Que pensez-vous des œuvres d’art dérobées dans nos royaumes par les colons? Est-ce qu’il y a une différence entre ces œuvres qui embellissent les musées en occident et celles que nous avons encore ici au pays?
L’art originel est sacré. C’est ma démarche artistique. A l’intérieur des œuvres d’art, il y a une vitalisation, il y a une incarnation. La différence entre l’art occidental et l’art africain est simple : une partie de l’art occidental est destinée à l’exposition.
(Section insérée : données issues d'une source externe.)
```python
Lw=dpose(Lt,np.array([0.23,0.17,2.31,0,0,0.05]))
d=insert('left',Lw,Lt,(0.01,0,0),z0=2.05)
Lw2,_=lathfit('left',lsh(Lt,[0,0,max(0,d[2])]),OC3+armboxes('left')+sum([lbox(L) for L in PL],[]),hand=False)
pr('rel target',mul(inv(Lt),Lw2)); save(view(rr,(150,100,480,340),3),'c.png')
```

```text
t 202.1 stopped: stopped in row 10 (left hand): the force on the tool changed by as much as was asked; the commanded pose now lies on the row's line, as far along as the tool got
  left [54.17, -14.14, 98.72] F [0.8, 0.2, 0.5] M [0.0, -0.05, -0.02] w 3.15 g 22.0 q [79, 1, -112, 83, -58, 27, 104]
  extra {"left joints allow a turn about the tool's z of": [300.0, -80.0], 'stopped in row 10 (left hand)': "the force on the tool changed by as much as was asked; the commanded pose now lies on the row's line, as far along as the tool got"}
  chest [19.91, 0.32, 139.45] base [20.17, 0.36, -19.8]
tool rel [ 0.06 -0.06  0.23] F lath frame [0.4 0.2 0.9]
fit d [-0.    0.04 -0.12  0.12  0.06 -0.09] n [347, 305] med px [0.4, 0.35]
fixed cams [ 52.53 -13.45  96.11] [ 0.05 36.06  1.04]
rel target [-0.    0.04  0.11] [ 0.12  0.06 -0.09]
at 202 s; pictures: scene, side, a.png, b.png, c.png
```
L’art africain au plan originel, c’est un art d’incarnation, c’est-à-dire que certains esprits y vivent pour nous aider, pour nous accompagner.
Ce ne sont pas des œuvres vides. Que ça soit volé, emporté, les œuvres ont leur vie à faire. Malgré la distance, ces œuvres sont avec nous. L’âme n’a pas de race. Détrompez-vous. Les races, les familles, ce sont les humains qui créent ça. On nous a menti.
On parle de retour maintenant parce que les œuvres ont atteint une période de leur vie où elles doivent aussi rentrer en Afrique. Au-delà des humains, de nos petites personnes physiques ; il y a une autre main invisible qui dirige le monde. Derrière chaque être humain, se cache une main invisible.